Monir Elias Bounadi: The Foundations of Graph Pebbling

Graph pebbling modeling started as a method for solving a combinatorial number theory conjecture by Erdős and Lemke. Using this method, Chung proved the conjecture in 1989. Since then, the literature has grown considerably. Several variations and possible applications have been discussed, in graph theory, computer science and network optimization.

The main focus in graph pebbling is graphs, mathematical structures modeling binary relations between vertices. To every vertex in some graph we assign a number of pebbles. If two pebbles are moved across an edge joining two distinct vertices, one pebble arrives and one pebble is lost.
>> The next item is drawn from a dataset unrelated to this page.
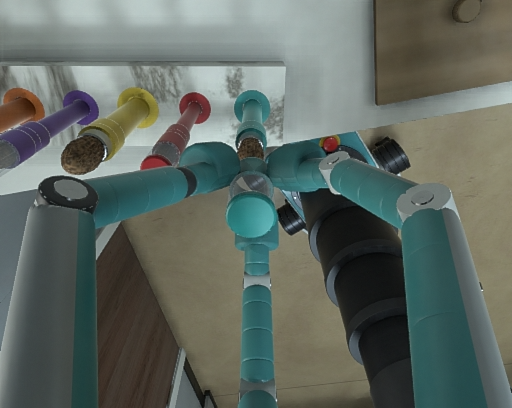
This is called a pebbling step.

The basic question in graph pebbling asks if one may from a given distribution of pebbles on a set of vertices move to another distribution on the same set via a series of pebbling steps.
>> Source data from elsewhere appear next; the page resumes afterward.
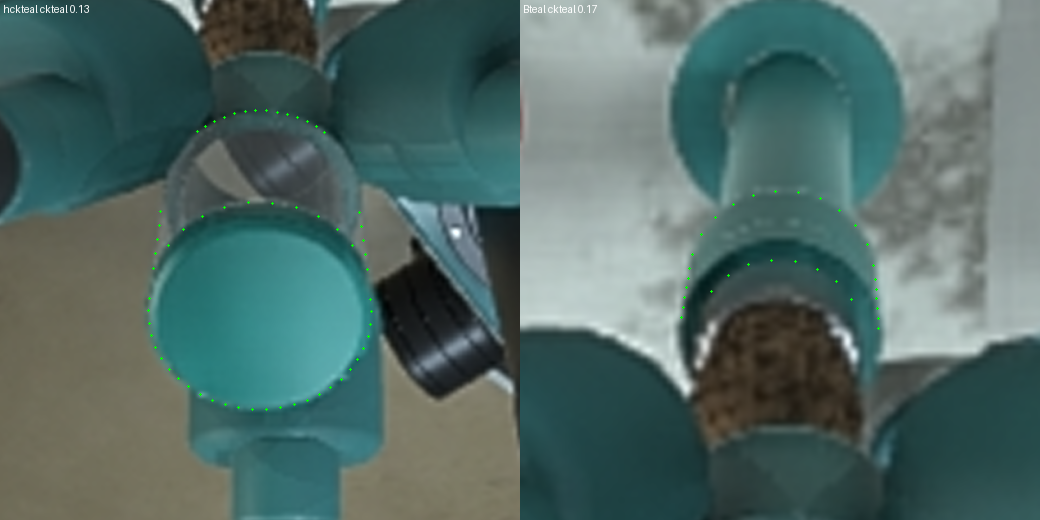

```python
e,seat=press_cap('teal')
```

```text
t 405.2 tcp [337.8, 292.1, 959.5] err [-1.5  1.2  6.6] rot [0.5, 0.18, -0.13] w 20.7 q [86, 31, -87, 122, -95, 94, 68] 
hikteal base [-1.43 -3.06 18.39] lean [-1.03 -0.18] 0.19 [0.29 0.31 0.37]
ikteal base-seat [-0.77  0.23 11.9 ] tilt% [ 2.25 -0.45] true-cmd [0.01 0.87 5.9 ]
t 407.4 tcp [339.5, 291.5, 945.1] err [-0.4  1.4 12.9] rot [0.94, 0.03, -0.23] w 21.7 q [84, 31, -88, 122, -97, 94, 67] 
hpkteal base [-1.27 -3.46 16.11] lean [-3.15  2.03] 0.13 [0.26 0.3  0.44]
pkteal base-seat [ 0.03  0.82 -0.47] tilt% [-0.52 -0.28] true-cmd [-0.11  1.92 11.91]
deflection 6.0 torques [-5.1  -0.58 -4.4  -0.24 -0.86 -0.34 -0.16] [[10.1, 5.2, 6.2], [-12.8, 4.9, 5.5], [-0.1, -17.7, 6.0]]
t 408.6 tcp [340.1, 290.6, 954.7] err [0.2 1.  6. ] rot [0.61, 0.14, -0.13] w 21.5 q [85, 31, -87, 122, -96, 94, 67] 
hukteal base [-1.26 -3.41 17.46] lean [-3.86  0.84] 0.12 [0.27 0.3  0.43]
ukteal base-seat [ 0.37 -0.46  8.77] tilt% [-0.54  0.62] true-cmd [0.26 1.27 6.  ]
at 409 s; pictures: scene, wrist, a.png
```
In this Master's thesis we approach the above question using two models: a deterministic, which includes the notion of a pebbling number, and a probabilistic, which includes the notion of a threshold.

For both these models we clarify earlier proofs, and provide new proofs, of foundational theorems in graph pebbling. These results constitute the backbone for our discussion on recent research, which concentrates on generalizing and extending central notions in graph pebbling, for example the generalized idea of a pebbling number: the pi-pebbling function. Simultaneously, a corollary to the so called cover pebbling theorem is derived. This corollary lets us prove established, and newly found, theorems.

Regarding applications in graph pebbling, we argue that one should generalize existing results, and incorporate directed graphs into a bigger part of the theory. We suggest how this can be done.